By YOURI KEMP
Tribune Business Reporter
A Cabinet minister yesterday said the Government is “open to suggestions” from the private sector on tariff cuts that could be incorporated in the upcoming 2022-2023 Budget as a means to ease the impact of surging inflation.
Senator Michael Halkitis, minister of economic affairs, described this as normal Budget planning where the Government receives numerous proposals from the business community and others. It then assesses whether these fit in with its policy priorities, and if they make sense from a fiscal perspective, by Ministry of Finance officials vetting the numbers to determine the revenue and deficit impact.
“It’s just a natural part of a budget cycle,” he explained. “We’re in the middle of preparing the Budget and so we accept submissions from individuals, or businesses, about suggestions that they would like to see in terms of adjusting rates, for example, on electric cars, scooters, all the gamut.”
The Ministry of Finance then gauges the potential impact of each potential tariff cut before determining whether it can be granted. Mr Halkitis said: “The business community, they’re constantly writing to us and suggesting things, and I know some that I’ve already received somewhere.
“Again, if the rates are too high and make them non-competitive, and defeat the purpose, they would put in a submission to defend it and ask: ‘Would you consider this?’ We sit down with our budget people and our Customs people and then we make a decision.

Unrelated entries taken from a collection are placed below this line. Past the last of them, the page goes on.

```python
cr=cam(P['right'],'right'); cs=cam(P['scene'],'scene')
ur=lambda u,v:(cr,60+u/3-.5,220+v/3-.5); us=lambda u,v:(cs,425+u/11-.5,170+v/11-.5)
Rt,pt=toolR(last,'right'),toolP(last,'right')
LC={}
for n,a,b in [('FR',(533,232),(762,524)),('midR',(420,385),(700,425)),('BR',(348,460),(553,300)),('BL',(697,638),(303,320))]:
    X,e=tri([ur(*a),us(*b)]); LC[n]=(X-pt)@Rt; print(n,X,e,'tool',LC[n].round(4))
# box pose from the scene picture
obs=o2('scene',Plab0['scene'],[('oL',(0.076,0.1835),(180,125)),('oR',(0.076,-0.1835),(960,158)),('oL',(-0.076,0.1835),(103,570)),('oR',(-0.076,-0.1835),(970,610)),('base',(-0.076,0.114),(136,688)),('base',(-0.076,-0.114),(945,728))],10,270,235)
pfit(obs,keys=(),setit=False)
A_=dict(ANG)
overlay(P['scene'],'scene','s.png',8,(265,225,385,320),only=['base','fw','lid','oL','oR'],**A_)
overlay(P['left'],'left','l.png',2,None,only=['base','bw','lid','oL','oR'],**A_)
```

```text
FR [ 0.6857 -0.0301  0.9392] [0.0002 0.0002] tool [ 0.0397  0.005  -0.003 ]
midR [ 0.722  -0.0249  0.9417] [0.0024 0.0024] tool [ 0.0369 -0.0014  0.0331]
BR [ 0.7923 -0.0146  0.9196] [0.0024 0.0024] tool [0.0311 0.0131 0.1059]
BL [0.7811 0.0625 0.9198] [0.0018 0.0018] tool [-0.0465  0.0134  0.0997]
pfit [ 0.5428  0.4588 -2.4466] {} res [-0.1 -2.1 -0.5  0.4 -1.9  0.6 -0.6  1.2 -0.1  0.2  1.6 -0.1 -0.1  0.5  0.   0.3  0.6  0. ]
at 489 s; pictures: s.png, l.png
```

So it’s a normal part of the budget process that we do.”
Mr Halkitis said the Government will likely have to borrow less money than projected for the 2021-2022 fiscal year, with the deficit also likely to come in below forecast. With the economy reflating, and government revenues rebounding towards levels seen pre-COVID, he added that the Davis administration will need less debt financing for 2022-2023.

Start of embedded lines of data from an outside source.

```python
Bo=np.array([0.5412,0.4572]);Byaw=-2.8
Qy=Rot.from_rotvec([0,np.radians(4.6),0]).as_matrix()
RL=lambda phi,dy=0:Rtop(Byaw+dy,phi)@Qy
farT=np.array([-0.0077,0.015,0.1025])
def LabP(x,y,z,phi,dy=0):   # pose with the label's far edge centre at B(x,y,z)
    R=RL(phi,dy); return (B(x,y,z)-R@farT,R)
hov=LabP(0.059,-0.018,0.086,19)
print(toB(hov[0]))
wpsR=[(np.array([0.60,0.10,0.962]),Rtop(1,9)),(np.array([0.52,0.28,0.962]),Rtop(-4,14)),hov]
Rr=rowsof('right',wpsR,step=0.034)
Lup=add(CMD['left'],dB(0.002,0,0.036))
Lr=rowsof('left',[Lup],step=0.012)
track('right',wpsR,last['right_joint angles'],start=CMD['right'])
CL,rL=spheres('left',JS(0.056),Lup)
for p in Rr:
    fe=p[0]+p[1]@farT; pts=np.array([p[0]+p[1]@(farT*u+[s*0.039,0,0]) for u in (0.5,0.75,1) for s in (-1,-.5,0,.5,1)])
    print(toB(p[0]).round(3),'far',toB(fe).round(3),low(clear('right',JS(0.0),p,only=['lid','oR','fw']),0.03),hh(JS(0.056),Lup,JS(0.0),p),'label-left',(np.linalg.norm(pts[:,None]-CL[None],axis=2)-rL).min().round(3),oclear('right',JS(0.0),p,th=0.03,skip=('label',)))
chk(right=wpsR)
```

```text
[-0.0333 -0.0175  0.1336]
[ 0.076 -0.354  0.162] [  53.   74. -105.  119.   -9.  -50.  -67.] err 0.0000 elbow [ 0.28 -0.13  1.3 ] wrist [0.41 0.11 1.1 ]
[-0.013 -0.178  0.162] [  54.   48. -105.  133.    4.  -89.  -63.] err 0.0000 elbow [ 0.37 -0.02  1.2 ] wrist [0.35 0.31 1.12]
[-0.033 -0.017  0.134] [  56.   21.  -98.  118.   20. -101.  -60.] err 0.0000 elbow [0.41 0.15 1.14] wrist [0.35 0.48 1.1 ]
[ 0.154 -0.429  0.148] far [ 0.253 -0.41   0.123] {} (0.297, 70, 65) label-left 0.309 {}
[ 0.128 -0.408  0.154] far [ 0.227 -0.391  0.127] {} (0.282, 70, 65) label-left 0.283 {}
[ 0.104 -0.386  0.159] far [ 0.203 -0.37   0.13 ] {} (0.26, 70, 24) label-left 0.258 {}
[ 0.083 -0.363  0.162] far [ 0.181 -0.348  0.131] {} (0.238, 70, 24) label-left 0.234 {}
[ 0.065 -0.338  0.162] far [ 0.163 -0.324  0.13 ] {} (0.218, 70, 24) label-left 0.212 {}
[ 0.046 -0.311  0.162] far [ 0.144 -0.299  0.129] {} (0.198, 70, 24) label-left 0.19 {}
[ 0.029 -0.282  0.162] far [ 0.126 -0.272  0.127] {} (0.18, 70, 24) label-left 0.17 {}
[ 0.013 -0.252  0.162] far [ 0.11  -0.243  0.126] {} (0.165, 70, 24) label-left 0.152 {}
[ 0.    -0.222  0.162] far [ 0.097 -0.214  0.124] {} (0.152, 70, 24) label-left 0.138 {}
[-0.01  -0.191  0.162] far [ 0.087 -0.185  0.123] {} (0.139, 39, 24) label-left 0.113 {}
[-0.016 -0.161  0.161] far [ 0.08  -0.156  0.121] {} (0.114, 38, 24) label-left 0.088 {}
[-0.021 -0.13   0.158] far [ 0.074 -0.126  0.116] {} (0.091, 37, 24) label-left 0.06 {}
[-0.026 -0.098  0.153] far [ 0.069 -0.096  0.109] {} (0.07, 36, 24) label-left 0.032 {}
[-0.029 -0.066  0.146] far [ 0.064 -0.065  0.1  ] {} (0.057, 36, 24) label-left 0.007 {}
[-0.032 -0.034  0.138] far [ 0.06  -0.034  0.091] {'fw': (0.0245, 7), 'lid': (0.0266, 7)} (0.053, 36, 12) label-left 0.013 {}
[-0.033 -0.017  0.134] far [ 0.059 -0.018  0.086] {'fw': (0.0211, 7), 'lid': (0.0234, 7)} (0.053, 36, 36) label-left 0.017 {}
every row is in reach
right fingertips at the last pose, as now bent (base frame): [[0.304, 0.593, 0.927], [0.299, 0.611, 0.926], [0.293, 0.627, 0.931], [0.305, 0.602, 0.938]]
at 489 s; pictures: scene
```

“For every Budget there’s what we call a borrowing resolution, which is a borrowing authorisation which authorises the Government to borrow money for the upcoming year,” Mr Halkitis said. “So, in, 2021 a resolution was passed, authorising all of the borrowing and, as you move through the year, based on your cash flow and your needs you exhaust that borrowing resolution. We don’t think that we will use all of the authorisation.
“In fact, we think we might have to borrow less than what was originally authorised. And we make all that information available as time goes on and, at the Budget time, we’ll have a new authorisation for the upcoming year, which we expect will be significantly less than last year.”
The Government borrowed a gross $1.85bn in 2020-2021 to cover its financing shortfall. The extraordinary borrowing resulted from the COVID-19-induced shutdown.